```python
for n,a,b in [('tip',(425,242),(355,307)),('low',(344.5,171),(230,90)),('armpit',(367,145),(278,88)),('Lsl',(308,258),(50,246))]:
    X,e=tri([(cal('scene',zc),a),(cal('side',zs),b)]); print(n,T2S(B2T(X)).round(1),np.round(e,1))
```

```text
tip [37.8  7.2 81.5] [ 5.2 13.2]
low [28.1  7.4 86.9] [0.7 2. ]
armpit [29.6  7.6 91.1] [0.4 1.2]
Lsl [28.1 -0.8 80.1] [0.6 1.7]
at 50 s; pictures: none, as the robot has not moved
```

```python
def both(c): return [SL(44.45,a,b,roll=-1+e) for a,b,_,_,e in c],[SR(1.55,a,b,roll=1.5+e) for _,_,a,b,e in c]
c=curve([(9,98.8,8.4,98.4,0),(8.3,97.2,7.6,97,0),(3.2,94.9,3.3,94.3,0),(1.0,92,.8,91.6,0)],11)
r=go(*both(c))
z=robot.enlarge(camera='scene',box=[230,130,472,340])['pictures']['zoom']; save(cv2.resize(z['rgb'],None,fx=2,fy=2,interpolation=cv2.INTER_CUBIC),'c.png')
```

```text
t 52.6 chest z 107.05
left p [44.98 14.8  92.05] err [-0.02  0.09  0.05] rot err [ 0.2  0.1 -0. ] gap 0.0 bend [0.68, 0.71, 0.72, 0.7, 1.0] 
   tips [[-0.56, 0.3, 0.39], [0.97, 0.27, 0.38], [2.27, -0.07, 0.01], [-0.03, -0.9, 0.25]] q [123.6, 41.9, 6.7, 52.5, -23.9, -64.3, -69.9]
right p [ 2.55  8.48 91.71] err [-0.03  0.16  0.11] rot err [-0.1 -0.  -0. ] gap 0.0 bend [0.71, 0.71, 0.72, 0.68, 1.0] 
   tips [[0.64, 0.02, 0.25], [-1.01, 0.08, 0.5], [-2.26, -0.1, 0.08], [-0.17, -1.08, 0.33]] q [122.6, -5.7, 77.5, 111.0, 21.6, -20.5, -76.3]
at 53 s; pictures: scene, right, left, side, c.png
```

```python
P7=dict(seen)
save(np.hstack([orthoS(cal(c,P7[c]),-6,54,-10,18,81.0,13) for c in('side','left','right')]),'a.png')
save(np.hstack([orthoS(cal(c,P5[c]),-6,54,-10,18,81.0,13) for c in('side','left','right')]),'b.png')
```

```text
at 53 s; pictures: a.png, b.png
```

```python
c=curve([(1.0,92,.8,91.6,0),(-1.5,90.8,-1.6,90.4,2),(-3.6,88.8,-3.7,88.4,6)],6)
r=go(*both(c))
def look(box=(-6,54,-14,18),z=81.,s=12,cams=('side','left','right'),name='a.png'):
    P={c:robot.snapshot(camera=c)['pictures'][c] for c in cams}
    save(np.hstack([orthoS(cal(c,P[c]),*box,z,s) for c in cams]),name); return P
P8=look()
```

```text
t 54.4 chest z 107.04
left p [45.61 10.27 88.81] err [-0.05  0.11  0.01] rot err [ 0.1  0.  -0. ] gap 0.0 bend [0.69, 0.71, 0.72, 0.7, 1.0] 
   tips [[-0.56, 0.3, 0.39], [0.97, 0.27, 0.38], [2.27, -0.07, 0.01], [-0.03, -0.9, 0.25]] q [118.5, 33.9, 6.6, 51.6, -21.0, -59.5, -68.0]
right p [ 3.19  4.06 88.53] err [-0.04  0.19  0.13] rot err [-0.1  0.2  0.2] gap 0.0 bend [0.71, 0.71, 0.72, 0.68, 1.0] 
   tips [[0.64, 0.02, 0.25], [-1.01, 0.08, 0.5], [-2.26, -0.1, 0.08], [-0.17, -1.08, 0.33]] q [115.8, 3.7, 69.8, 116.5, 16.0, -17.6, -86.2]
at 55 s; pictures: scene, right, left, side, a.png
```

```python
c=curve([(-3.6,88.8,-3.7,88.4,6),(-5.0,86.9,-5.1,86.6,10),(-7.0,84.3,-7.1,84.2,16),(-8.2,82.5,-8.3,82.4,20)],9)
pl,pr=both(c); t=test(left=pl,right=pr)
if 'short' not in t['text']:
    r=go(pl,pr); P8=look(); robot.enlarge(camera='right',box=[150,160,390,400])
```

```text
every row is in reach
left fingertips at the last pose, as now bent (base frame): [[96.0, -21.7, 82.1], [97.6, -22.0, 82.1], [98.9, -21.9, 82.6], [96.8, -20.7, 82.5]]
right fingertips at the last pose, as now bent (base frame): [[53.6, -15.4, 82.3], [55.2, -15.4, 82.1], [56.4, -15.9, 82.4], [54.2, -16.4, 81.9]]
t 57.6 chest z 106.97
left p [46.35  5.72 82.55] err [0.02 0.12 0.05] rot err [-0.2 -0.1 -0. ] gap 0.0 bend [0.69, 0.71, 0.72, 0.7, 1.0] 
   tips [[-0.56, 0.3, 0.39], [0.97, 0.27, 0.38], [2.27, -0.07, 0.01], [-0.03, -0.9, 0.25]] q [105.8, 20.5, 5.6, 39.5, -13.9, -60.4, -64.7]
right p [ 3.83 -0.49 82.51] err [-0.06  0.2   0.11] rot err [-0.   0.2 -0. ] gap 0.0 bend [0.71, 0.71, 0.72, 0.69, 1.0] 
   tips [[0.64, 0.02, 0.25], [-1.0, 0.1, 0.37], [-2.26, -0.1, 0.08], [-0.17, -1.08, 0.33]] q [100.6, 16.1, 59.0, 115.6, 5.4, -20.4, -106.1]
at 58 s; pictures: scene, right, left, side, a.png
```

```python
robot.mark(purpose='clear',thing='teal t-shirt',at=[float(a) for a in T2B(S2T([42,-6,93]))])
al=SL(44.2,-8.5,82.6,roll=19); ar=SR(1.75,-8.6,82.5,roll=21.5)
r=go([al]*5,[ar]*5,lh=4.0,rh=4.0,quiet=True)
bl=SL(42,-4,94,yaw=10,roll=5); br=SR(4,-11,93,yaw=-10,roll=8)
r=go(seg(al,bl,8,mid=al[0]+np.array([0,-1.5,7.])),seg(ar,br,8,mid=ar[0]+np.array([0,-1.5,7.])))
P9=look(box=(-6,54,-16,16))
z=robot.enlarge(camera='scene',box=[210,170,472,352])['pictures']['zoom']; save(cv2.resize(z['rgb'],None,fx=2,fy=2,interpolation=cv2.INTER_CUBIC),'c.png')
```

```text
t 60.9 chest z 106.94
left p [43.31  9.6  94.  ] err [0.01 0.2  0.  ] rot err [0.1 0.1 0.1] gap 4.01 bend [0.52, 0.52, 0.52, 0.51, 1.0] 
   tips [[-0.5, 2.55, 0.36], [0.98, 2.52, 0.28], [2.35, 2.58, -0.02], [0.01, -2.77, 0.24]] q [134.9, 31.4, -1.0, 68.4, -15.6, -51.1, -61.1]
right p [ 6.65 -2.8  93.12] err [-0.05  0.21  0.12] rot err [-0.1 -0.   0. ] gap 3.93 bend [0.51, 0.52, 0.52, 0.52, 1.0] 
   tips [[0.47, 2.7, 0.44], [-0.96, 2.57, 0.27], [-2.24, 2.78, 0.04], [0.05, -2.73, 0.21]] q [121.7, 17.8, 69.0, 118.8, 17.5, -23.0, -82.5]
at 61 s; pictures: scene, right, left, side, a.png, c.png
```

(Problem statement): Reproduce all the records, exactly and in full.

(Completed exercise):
```python
for n,a,b in [('tip',(425,242),(355,307)),('low',(344.5,171),(230,90)),('armpit',(367,145),(278,88)),('Lsl',(308,258),(50,246))]:
    X,e=tri([(cal('scene',zc),a),(cal('side',zs),b)]); print(n,T2S(B2T(X)).round(1),np.round(e,1))
```

```text
tip [37.8  7.2 81.5] [ 5.2 13.2]
low [28.1  7.4 86.9] [0.7 2. ]
armpit [29.6  7.6 91.1] [0.4 1.2]
Lsl [28.1 -0.8 80.1] [0.6 1.7]
at 50 s; pictures: none, as the robot has not moved
```

```python
def both(c): return [SL(44.45,a,b,roll=-1+e) for a,b,_,_,e in c],[SR(1.55,a,b,roll=1.5+e) for _,_,a,b,e in c]
c=curve([(9,98.8,8.4,98.4,0),(8.3,97.2,7.6,97,0),(3.2,94.9,3.3,94.3,0),(1.0,92,.8,91.6,0)],11)
r=go(*both(c))
z=robot.enlarge(camera='scene',box=[230,130,472,340])['pictures']['zoom']; save(cv2.resize(z['rgb'],None,fx=2,fy=2,interpolation=cv2.INTER_CUBIC),'c.png')
```

```text
t 52.6 chest z 107.05
left p [44.98 14.8  92.05] err [-0.02  0.09  0.05] rot err [ 0.2  0.1 -0. ] gap 0.0 bend [0.68, 0.71, 0.72, 0.7, 1.0] 
   tips [[-0.56, 0.3, 0.39], [0.97, 0.27, 0.38], [2.27, -0.07, 0.01], [-0.03, -0.9, 0.25]] q [123.6, 41.9, 6.7, 52.5, -23.9, -64.3, -69.9]
right p [ 2.55  8.48 91.71] err [-0.03  0.16  0.11] rot err [-0.1 -0.  -0. ] gap 0.0 bend [0.71, 0.71, 0.72, 0.68, 1.0] 
   tips [[0.64, 0.02, 0.25], [-1.01, 0.08, 0.5], [-2.26, -0.1, 0.08], [-0.17, -1.08, 0.33]] q [122.6, -5.7, 77.5, 111.0, 21.6, -20.5, -76.3]
at 53 s; pictures: scene, right, left, side, c.png
```

```python
P7=dict(seen)
save(np.hstack([orthoS(cal(c,P7[c]),-6,54,-10,18,81.0,13) for c in('side','left','right')]),'a.png')
save(np.hstack([orthoS(cal(c,P5[c]),-6,54,-10,18,81.0,13) for c in('side','left','right')]),'b.png')
```

```text
at 53 s; pictures: a.png, b.png
```

```python
c=curve([(1.0,92,.8,91.6,0),(-1.5,90.8,-1.6,90.4,2),(-3.6,88.8,-3.7,88.4,6)],6)
r=go(*both(c))
def look(box=(-6,54,-14,18),z=81.,s=12,cams=('side','left','right'),name='a.png'):
    P={c:robot.snapshot(camera=c)['pictures'][c] for c in cams}
    save(np.hstack([orthoS(cal(c,P[c]),*box,z,s) for c in cams]),name); return P
P8=look()
```

```text
t 54.4 chest z 107.04
left p [45.61 10.27 88.81] err [-0.05  0.11  0.01] rot err [ 0.1  0.  -0. ] gap 0.0 bend [0.69, 0.71, 0.72, 0.7, 1.0] 
   tips [[-0.56, 0.3, 0.39], [0.97, 0.27, 0.38], [2.27, -0.07, 0.01], [-0.03, -0.9, 0.25]] q [118.5, 33.9, 6.6, 51.6, -21.0, -59.5, -68.0]
right p [ 3.19  4.06 88.53] err [-0.04  0.19  0.13] rot err [-0.1  0.2  0.2] gap 0.0 bend [0.71, 0.71, 0.72, 0.68, 1.0] 
   tips [[0.64, 0.02, 0.25], [-1.01, 0.08, 0.5], [-2.26, -0.1, 0.08], [-0.17, -1.08, 0.33]] q [115.8, 3.7, 69.8, 116.5, 16.0, -17.6, -86.2]
at 55 s; pictures: scene, right, left, side, a.png
```

```python
c=curve([(-3.6,88.8,-3.7,88.4,6),(-5.0,86.9,-5.1,86.6,10),(-7.0,84.3,-7.1,84.2,16),(-8.2,82.5,-8.3,82.4,20)],9)
pl,pr=both(c); t=test(left=pl,right=pr)
if 'short' not in t['text']:
    r=go(pl,pr); P8=look(); robot.enlarge(camera='right',box=[150,160,390,400])
```

```text
every row is in reach
left fingertips at the last pose, as now bent (base frame): [[96.0, -21.7, 82.1], [97.6, -22.0, 82.1], [98.9, -21.9, 82.6], [96.8, -20.7, 82.5]]
right fingertips at the last pose, as now bent (base frame): [[53.6, -15.4, 82.3], [55.2, -15.4, 82.1], [56.4, -15.9, 82.4], [54.2, -16.4, 81.9]]
t 57.6 chest z 106.97
left p [46.35  5.72 82.55] err [0.02 0.12 0.05] rot err [-0.2 -0.1 -0. ] gap 0.0 bend [0.69, 0.71, 0.72, 0.7, 1.0] 
   tips [[-0.56, 0.3, 0.39], [0.97, 0.27, 0.38], [2.27, -0.07, 0.01], [-0.03, -0.9, 0.25]] q [105.8, 20.5, 5.6, 39.5, -13.9, -60.4, -64.7]
right p [ 3.83 -0.49 82.51] err [-0.06  0.2   0.11] rot err [-0.   0.2 -0. ] gap 0.0 bend [0.71, 0.71, 0.72, 0.69, 1.0] 
   tips [[0.64, 0.02, 0.25], [-1.0, 0.1, 0.37], [-2.26, -0.1, 0.08], [-0.17, -1.08, 0.33]] q [100.6, 16.1, 59.0, 115.6, 5.4, -20.4, -106.1]
at 58 s; pictures: scene, right, left, side, a.png
```

```python
robot.mark(purpose='clear',thing='teal t-shirt',at=[float(a) for a in T2B(S2T([42,-6,93]))])
al=SL(44.2,-8.5,82.6,roll=19); ar=SR(1.75,-8.6,82.5,roll=21.5)
r=go([al]*5,[ar]*5,lh=4.0,rh=4.0,quiet=True)
bl=SL(42,-4,94,yaw=10,roll=5); br=SR(4,-11,93,yaw=-10,roll=8)
r=go(seg(al,bl,8,mid=al[0]+np.array([0,-1.5,7.])),seg(ar,br,8,mid=ar[0]+np.array([0,-1.5,7.])))
P9=look(box=(-6,54,-16,16))
z=robot.enlarge(camera='scene',box=[210,170,472,352])['pictures']['zoom']; save(cv2.resize(z['rgb'],None,fx=2,fy=2,interpolation=cv2.INTER_CUBIC),'c.png')
```

```text
t 60.9 chest z 106.94
left p [43.31  9.6  94.  ] err [0.01 0.2  0.  ] rot err [0.1 0.1 0.1] gap 4.01 bend [0.52, 0.52, 0.52, 0.51, 1.0] 
   tips [[-0.5, 2.55, 0.36], [0.98, 2.52, 0.28], [2.35, 2.58, -0.02], [0.01, -2.77, 0.24]] q [134.9, 31.4, -1.0, 68.4, -15.6, -51.1, -61.1]
right p [ 6.65 -2.8  93.12] err [-0.05  0.21  0.12] rot err [-0.1 -0.   0. ] gap 3.93 bend [0.51, 0.52, 0.52, 0.52, 1.0] 
   tips [[0.47, 2.7, 0.44], [-0.96, 2.57, 0.27], [-2.24, 2.78, 0.04], [0.05, -2.73, 0.21]] q [121.7, 17.8, 69.0, 118.8, 17.5, -23.0, -82.5]
at 61 s; pictures: scene, right, left, side, a.png, c.png
```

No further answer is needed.